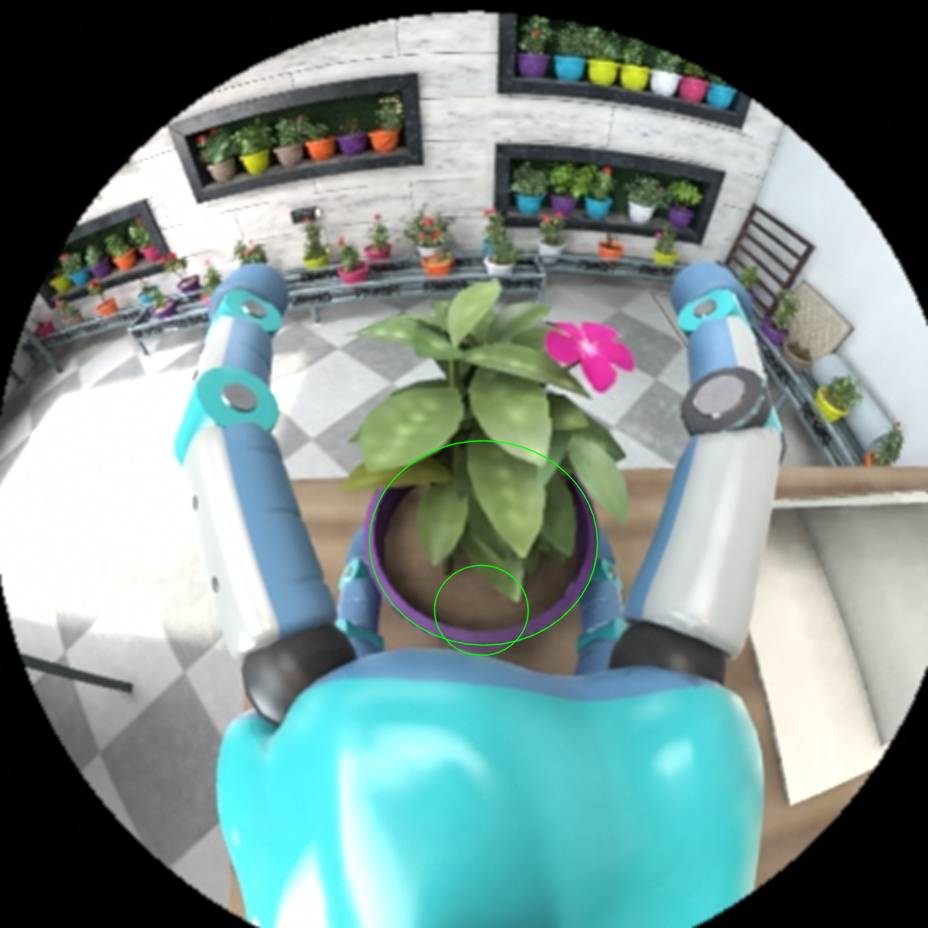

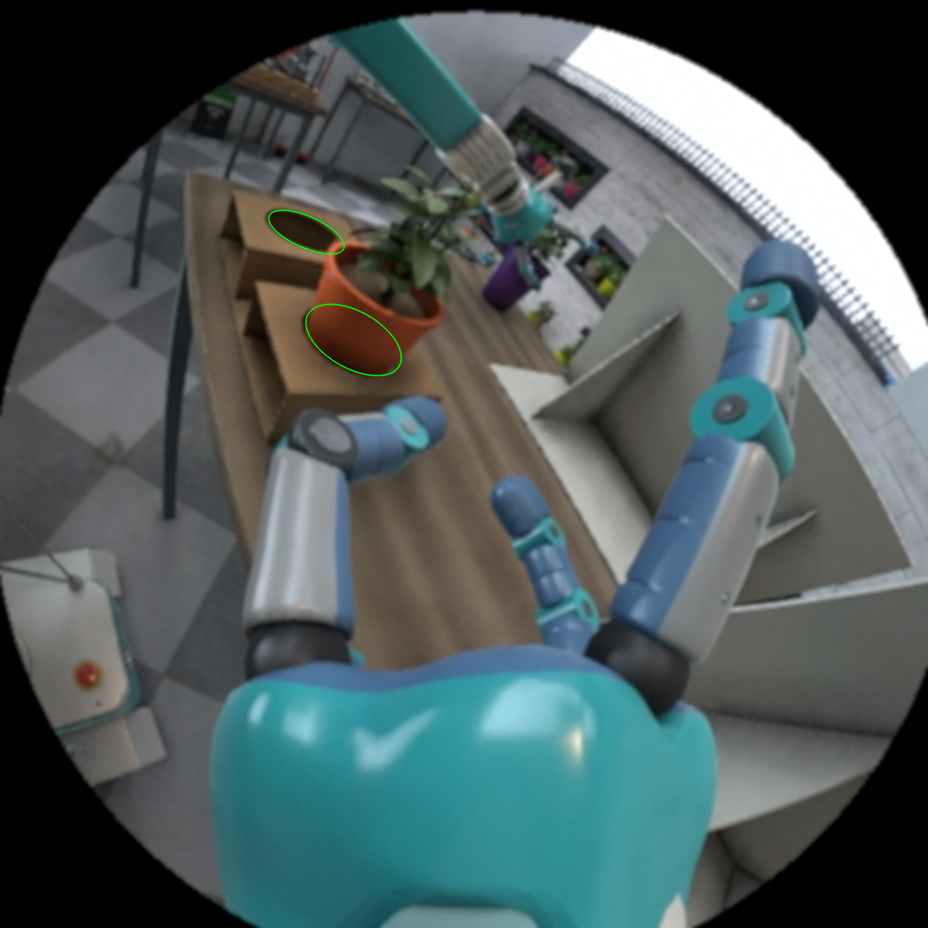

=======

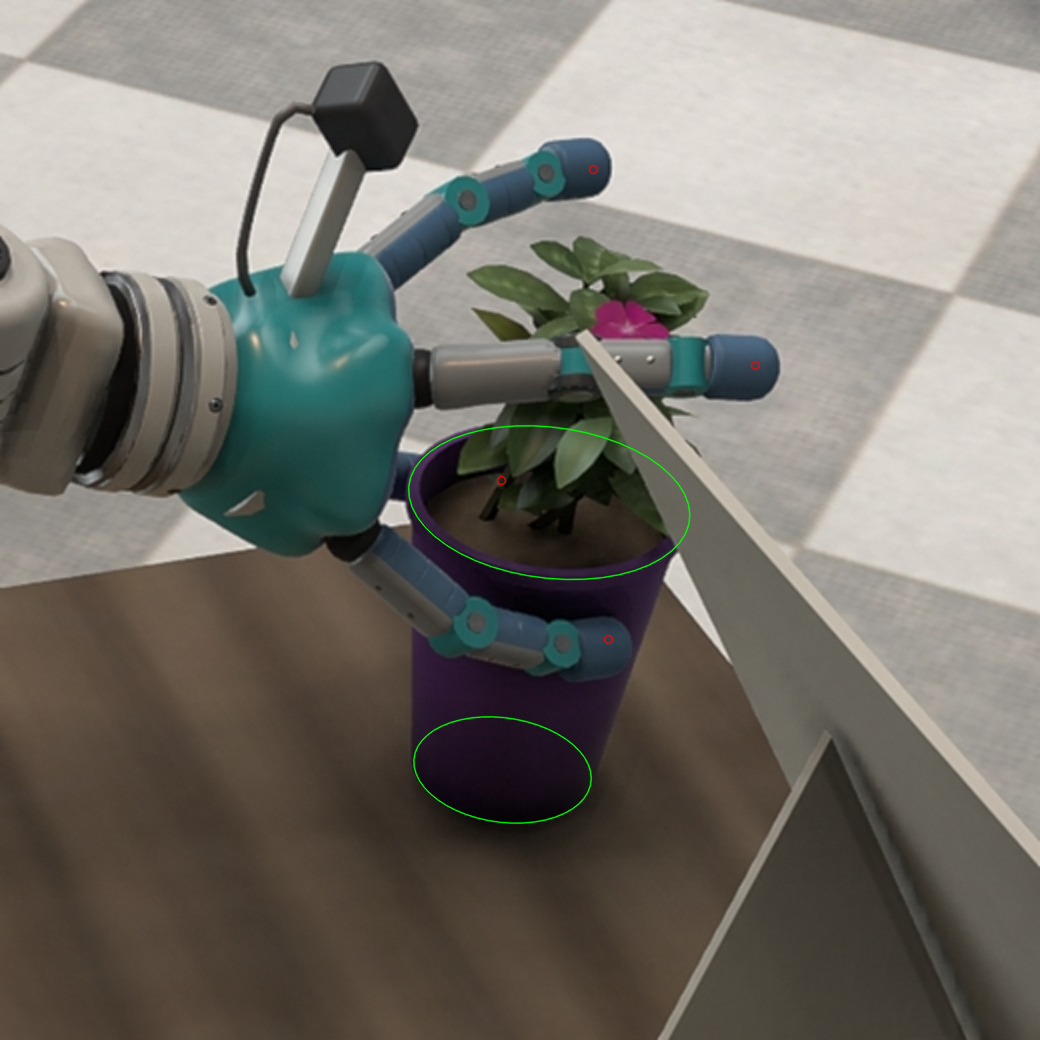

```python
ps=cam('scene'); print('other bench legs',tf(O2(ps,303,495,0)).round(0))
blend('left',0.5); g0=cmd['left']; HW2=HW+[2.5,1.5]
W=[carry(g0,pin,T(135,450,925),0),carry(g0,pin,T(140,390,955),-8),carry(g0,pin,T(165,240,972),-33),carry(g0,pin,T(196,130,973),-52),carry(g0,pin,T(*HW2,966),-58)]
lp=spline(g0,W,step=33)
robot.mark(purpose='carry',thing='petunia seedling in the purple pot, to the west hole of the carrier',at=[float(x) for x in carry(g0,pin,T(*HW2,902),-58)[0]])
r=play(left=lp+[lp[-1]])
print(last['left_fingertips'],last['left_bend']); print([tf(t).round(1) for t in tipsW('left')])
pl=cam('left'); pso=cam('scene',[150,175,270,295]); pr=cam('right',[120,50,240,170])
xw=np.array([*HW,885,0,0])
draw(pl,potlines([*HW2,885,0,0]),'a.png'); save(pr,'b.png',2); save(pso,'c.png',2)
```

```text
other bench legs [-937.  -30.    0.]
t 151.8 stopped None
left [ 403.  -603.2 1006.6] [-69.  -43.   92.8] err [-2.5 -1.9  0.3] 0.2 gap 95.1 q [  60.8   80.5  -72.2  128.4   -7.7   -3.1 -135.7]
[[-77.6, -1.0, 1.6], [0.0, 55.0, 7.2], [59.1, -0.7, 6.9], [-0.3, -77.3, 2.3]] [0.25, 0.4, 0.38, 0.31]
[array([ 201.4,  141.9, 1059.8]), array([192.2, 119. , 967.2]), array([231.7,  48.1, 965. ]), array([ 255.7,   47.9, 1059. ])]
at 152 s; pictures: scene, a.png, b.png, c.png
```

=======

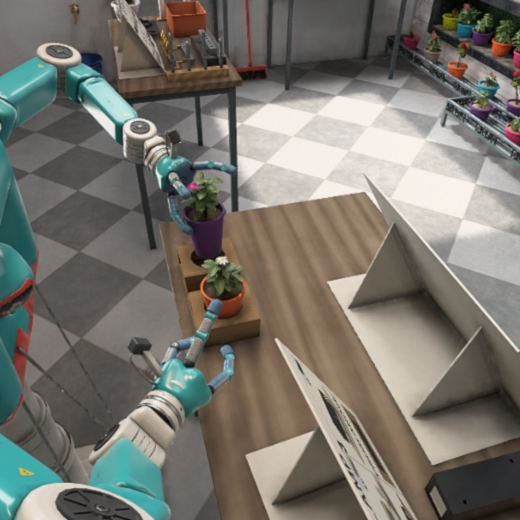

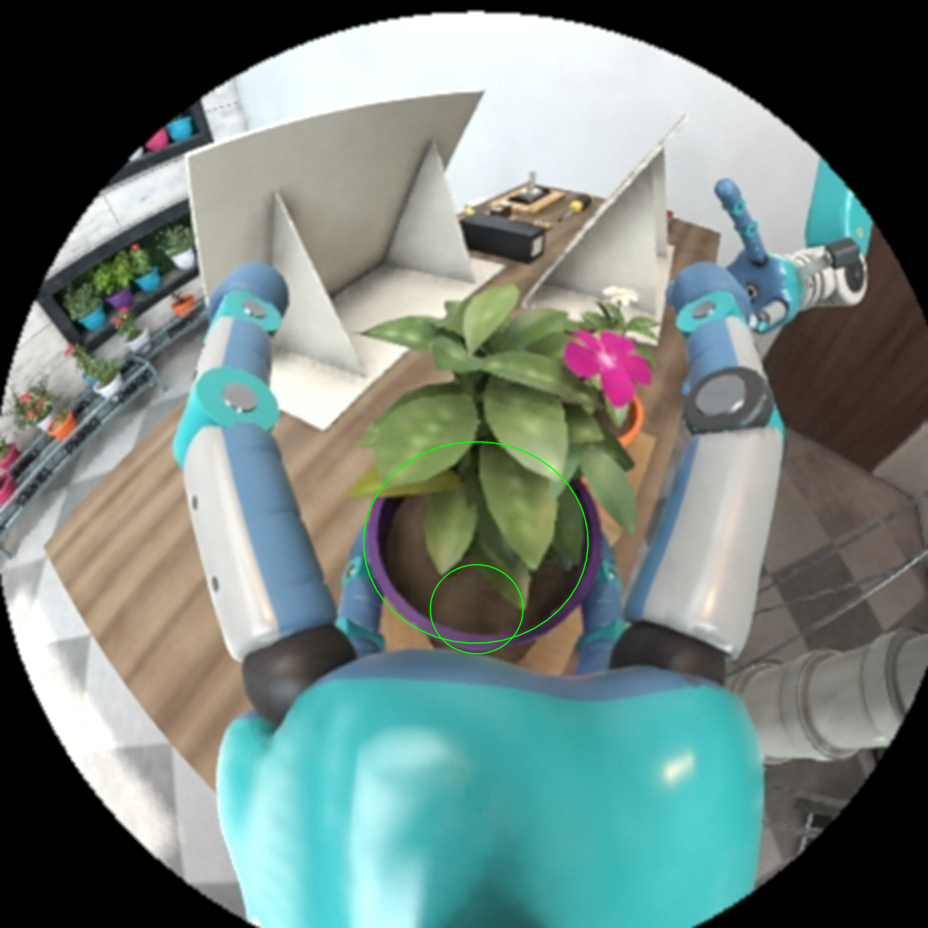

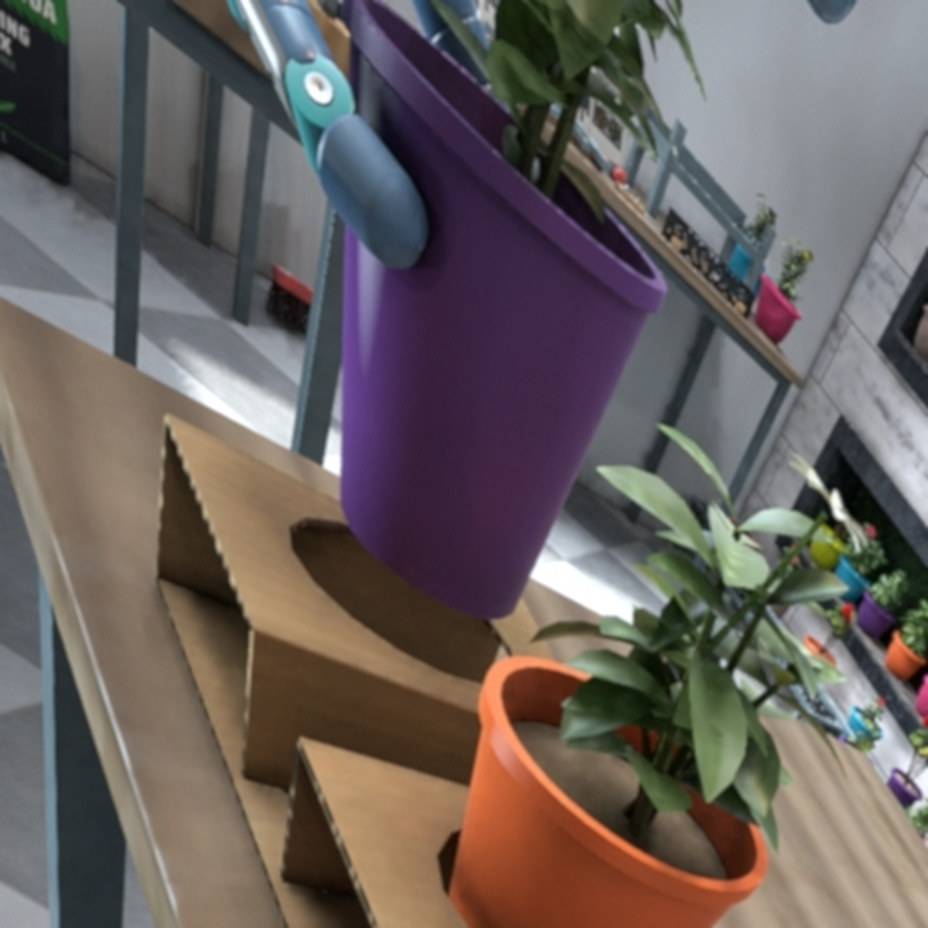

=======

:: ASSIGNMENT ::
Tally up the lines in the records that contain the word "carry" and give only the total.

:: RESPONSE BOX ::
2